There have been regulatory resistance to some of these innovations, however, most prominently in relation to cryptocurrencies for FinTech. Even so, cryptocurrencies will continue to facilitate easier cross-border payments despite such pushback, from African central banks, for instance.

But for cryptocurrencies, some of Africa’s currently engaged young tech talent with Silicon Valley firms in America and elsewhere in the developed world would have remained in despair, without jobs and a bright future to look forward to in their home countries, where they are now able to work from remotely.

Cryptocurrencies have also stirred African central banks to action, with Nigeria already issuing a central bank digital currency (CBDC).
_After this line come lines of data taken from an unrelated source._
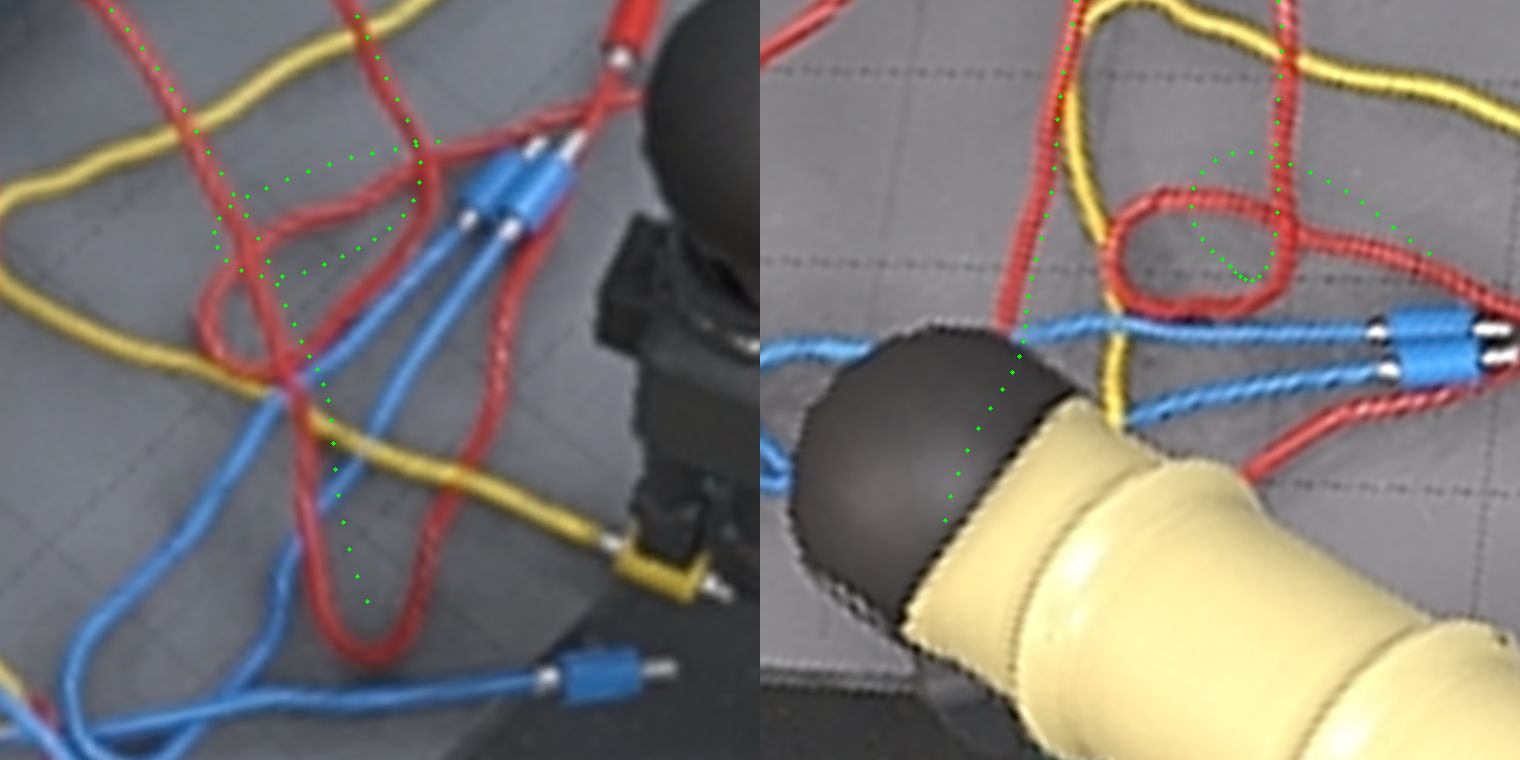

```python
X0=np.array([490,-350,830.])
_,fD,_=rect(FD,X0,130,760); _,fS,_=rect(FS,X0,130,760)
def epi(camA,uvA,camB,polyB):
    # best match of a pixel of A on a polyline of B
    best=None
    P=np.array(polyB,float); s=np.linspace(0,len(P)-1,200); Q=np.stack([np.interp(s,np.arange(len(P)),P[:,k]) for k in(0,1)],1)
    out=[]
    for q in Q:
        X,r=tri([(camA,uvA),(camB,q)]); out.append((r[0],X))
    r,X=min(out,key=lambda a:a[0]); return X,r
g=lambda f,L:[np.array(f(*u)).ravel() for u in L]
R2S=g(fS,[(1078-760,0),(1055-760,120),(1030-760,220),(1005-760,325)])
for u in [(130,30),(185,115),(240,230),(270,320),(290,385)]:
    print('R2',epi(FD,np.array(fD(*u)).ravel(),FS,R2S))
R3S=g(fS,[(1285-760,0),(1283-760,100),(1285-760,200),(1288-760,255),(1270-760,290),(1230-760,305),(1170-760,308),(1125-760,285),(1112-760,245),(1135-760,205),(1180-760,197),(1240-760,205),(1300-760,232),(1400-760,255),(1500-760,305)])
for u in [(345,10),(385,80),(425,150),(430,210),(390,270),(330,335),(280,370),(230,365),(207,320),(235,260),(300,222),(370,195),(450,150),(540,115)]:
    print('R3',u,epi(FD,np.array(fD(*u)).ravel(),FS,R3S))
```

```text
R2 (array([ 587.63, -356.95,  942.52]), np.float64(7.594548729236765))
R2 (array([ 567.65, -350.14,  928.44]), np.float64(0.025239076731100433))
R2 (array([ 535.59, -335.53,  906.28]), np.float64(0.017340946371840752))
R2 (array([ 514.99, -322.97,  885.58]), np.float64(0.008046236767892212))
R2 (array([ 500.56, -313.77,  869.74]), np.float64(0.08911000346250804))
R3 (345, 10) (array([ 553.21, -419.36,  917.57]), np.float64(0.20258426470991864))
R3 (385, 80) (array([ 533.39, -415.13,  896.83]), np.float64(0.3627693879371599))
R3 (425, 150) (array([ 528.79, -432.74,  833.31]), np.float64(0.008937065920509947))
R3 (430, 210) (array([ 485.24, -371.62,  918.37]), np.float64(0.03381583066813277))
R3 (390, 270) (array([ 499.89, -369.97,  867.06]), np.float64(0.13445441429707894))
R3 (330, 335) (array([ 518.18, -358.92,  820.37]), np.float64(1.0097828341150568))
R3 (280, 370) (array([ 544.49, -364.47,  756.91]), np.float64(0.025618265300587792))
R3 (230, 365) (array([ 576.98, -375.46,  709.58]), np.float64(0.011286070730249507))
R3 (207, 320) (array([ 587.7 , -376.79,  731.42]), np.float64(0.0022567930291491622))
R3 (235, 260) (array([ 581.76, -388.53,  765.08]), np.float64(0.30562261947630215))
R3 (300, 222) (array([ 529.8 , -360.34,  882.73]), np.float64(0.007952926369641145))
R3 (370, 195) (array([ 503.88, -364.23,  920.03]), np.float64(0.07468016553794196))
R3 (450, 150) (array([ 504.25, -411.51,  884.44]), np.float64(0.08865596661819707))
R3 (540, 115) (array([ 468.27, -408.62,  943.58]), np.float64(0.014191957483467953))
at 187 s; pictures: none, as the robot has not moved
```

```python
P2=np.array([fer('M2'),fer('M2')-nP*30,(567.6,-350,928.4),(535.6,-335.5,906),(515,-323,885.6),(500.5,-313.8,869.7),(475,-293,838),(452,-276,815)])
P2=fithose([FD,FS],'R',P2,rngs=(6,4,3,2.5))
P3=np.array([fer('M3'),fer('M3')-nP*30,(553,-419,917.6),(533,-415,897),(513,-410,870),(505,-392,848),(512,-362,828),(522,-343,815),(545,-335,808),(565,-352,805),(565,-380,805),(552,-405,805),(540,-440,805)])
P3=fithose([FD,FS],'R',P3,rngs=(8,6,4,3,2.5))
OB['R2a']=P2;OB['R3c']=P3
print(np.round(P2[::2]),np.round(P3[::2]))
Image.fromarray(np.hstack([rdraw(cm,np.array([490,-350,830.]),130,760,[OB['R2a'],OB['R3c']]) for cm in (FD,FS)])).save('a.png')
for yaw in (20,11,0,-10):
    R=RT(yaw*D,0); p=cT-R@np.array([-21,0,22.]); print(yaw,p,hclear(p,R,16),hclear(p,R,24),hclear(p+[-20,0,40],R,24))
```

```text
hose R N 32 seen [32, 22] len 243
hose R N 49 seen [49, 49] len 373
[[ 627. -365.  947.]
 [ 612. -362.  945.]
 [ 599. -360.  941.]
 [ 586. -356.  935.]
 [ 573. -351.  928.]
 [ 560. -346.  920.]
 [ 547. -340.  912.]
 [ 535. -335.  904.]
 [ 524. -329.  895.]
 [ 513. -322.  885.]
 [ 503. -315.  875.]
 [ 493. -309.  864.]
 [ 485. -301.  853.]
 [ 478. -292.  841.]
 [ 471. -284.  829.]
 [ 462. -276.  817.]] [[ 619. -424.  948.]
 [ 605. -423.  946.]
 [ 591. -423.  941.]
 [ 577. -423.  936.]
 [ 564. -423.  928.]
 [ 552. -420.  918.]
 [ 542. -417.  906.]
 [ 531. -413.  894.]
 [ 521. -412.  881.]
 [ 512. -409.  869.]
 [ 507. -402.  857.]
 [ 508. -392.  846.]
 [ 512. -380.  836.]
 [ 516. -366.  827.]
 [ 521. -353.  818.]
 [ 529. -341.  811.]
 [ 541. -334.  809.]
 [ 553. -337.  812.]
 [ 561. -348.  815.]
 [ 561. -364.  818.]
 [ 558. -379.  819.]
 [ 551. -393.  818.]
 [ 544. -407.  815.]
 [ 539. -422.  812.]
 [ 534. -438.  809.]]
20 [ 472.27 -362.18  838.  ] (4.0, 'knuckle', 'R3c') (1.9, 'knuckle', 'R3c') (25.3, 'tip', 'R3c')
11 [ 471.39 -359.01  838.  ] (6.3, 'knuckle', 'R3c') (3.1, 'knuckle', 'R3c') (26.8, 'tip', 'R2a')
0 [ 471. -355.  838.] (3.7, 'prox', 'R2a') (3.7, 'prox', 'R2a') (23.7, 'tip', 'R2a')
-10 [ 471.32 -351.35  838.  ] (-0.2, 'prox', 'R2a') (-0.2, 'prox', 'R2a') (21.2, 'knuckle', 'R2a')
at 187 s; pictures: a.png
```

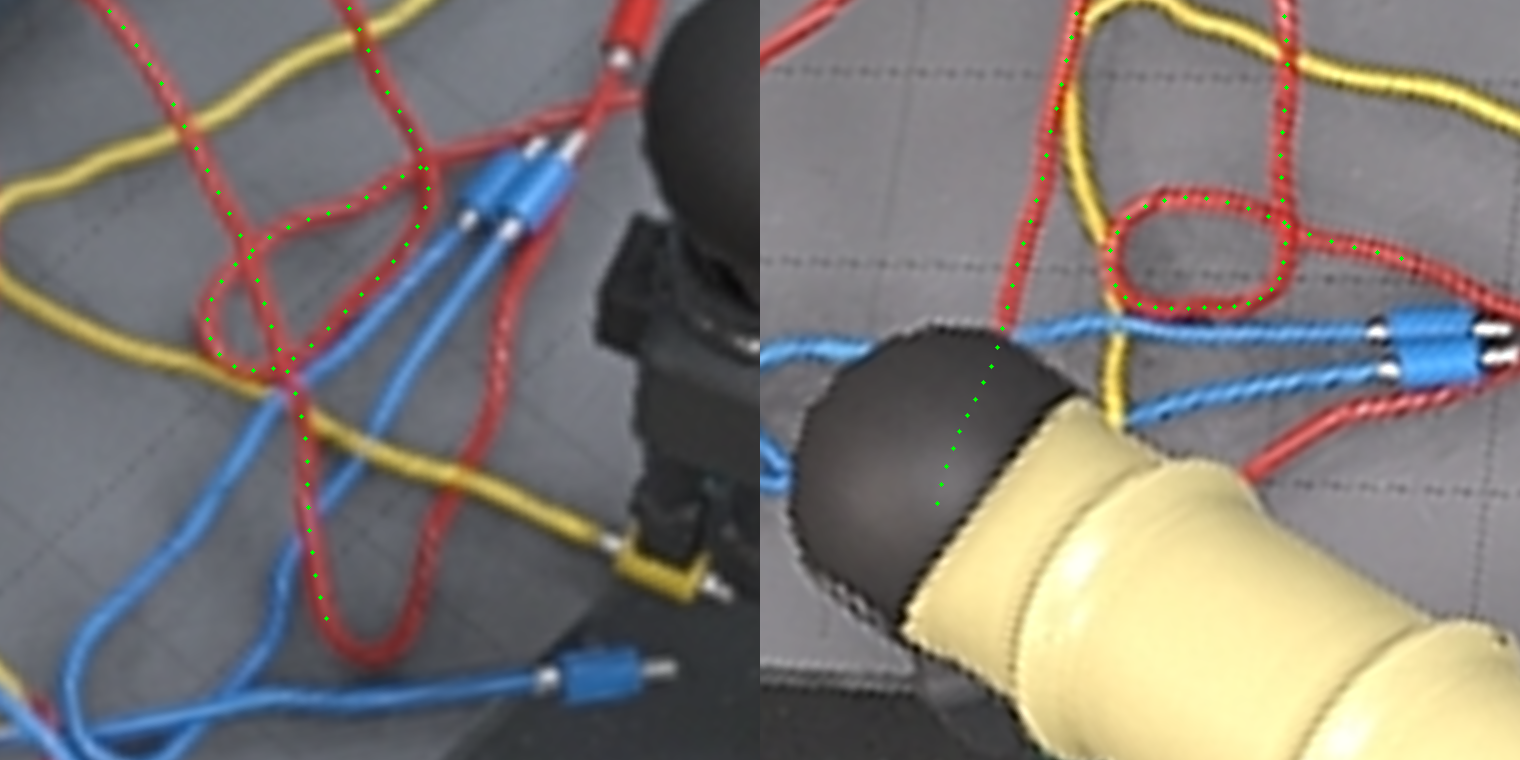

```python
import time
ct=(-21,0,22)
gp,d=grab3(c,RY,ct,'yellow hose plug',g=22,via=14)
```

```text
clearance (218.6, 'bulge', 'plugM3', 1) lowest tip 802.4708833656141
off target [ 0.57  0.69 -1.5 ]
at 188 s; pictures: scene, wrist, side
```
Ghana and South Africa may follow suit with their own CBDCs this year, and perhaps a number of other African countries as well.

Read aslo: African SMEs need credit: FinTech to the rescue? (3)

A wider adoption of blockchain technology for digital IDs and myriad registries will also increasingly be the rage. DNA sequencing of the hitherto marginalised African population is also ascendant, excitingly by American-funded startups and programmes like 54gene in Lagos and the H3Africa Initiative in Cape Town.

5G licenses in Nigeria and auctions of additional internet spectrum in South Africa also raise the prospects of higher quality and wider range of internet services in these key African countries, even as fears about 5G risks remain.

Despite uncertainties in global financial markets, African tech startups are getting significant foreign investor interest. Western-backed Nigerian FinTech firm Flutterwave is now valued at more than US$3bn, after a recent well-subscribed US$250m capital raise.

With success comes scrutiny, however. So, naturally, African governments will increasingly seek to regulate tech. Kenya and Nigeria are already working on legislation to regulate tech startups.

More African governments are also looking to tap the huge revenue potential of the tech sector to boost their strained budgets. There are risks to African tech innovation and growth from this interventionism. Even so, tech will continue to be an enabler of a better quality of life for Africans.